As befits its pirate theme, the world of "Black Flag" was more open than any that came before it. The addition of sea exploration and combat via Kenway's ship, the Jackdaw, as well as the ability to use a spyglass to scope out islands and enemy ships made life as a pirate exceptionally enticing.

2. Assassin's Creed: Brotherhood

Following Ezio's phenomenal debut in "Assassin's Creed 2," Ubisoft chose to continue his story in 2010's "Assassin's Creed: Brotherhood." Unlike most other entries in the series, "Brotherhood" picked up immediately after its predecessor, with the game's story following Ezio in 16th Century Rome. 

Ezio is arguably the most important figure in the franchise's history, mainly due to his closeness to major events in the series' timeline. "Brotherhood" follows his efforts to undermine and sabotage the Borgias, one of history's most notorious crime families, as well as to rebuild the Assassin Brotherhood in Italy over the course of several years.
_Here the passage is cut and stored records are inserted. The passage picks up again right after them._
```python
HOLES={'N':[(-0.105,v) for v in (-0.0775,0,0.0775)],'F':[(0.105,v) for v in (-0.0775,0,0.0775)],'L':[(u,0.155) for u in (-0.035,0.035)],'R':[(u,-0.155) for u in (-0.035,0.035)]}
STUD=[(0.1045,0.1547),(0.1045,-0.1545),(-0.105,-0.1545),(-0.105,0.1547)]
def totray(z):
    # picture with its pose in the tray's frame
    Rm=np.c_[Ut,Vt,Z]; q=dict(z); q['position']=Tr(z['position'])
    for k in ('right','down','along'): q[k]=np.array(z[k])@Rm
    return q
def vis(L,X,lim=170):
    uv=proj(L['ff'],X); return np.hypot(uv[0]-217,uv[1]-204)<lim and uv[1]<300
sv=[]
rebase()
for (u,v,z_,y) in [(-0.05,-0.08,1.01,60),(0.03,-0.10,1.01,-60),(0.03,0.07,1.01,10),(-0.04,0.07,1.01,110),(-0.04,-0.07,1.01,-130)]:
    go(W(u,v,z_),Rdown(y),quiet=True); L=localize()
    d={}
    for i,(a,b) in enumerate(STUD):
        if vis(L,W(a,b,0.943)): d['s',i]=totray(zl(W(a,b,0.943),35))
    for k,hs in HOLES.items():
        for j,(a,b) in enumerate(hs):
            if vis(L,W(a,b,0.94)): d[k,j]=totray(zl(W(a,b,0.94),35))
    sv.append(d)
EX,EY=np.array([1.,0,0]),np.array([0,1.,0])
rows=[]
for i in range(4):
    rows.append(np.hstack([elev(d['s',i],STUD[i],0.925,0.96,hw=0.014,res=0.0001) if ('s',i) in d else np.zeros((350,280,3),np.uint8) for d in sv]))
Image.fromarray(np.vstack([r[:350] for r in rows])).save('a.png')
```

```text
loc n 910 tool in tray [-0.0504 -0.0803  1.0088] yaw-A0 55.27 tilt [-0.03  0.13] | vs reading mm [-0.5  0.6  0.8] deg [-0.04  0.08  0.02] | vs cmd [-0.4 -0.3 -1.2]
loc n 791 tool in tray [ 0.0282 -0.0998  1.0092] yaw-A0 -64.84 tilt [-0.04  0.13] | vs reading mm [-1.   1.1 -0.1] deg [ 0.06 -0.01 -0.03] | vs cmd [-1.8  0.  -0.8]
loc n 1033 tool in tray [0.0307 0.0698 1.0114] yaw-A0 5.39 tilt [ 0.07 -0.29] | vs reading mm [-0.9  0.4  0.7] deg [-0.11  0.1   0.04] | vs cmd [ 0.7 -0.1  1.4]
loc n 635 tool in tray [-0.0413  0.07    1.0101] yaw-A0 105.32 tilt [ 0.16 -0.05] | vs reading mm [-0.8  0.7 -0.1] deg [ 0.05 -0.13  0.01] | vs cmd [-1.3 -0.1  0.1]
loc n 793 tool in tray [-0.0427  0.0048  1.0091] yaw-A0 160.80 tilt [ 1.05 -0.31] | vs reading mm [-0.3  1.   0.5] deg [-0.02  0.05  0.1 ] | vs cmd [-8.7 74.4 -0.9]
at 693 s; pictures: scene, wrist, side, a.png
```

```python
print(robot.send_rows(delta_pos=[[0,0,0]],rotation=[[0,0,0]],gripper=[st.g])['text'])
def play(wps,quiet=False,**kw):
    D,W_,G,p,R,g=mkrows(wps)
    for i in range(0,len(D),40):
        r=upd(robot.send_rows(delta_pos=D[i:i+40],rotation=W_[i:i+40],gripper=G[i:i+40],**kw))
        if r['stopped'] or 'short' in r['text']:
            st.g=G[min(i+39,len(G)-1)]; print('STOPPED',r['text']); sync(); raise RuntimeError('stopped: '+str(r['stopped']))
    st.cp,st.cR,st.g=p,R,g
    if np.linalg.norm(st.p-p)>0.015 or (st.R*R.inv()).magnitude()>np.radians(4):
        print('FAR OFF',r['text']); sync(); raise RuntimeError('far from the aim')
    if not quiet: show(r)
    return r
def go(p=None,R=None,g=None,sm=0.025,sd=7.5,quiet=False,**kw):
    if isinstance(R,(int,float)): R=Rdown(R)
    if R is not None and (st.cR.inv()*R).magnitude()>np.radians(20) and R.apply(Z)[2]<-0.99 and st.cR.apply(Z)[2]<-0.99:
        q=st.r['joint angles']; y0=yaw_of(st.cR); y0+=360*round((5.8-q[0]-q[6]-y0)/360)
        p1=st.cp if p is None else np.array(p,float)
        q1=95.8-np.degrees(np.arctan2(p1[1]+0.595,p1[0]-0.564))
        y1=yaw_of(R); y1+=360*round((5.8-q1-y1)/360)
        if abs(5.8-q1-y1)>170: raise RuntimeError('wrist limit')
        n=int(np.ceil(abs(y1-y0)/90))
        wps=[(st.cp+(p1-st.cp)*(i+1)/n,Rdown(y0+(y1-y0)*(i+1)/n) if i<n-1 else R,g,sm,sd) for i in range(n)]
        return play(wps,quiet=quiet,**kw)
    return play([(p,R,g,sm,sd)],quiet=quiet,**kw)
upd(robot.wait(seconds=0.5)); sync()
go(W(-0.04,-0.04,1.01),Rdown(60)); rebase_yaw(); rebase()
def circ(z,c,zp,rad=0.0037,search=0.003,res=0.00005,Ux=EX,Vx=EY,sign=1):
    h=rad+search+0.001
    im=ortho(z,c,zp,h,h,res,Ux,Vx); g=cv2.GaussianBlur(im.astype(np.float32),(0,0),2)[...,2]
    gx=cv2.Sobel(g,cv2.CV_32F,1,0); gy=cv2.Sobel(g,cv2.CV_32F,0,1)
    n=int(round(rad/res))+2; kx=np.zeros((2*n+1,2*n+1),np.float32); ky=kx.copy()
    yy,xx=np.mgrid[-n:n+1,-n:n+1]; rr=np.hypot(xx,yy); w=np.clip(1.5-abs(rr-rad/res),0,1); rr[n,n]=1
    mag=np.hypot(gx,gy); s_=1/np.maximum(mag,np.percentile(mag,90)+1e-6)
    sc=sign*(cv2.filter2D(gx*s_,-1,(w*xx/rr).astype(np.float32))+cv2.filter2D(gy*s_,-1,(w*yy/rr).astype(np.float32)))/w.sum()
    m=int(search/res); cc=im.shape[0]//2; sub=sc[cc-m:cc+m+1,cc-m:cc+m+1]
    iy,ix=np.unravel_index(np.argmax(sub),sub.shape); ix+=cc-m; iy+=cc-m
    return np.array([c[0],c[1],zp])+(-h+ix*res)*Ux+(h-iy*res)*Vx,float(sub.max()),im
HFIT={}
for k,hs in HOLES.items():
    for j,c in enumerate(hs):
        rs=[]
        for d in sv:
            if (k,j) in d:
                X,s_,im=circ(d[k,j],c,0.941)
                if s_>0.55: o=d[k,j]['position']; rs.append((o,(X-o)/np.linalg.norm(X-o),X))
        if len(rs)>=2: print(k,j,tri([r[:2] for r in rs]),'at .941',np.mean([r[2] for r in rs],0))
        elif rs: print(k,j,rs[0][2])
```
Ezio's rebuilding of the Brotherhood tied in with a new gameplay mechanic that allowed players to recruit citizens to help in later missions. In addition to the stealth-action gameplay the games had become known for, "Brotherhood" also introduced multiplayer to the series with 8 distinct modes. The game's highest rated version was seen on the PlayStation 3 and earned a 90.

1. Assassin's Creed 2

2007's "Assassin's Creed" may have kicked off one of gaming's biggest franchises, but without the immense success of the 2009 sequel, which earned a 91 on PlayStation 3, the series might never have become a legend. The present day plotline followed Desmond Miles looking for a way to stop the Templars by using memories of a different ancestor than the first game. Enter: Ezio Auditore da Firenze.

Set during the Renaissance Period in 15th Century Italy, this game followed Ezio after his father and brothers were framed for treason and executed. Upon fleeing his home, the once wealthy and carefree Ezio dedicated his life to training as an assassin with his Uncle Mario, who reveals the family's ties to the Brotherhood. While revenge is a common theme in many Assassin's Creed games, Ezio's story is still captivating and his dedication to protecting the world from the Templars is admirable.

Assassin's Creed II benefited from the fact that it was set in a more well-known era than its predecessor. Critics and fans also find this sequel to have a more engaging story, and praise has been heaped on the game's open world design (courtesy of the then-new Anvil engine), which Ubisoft has been using and improving ever since.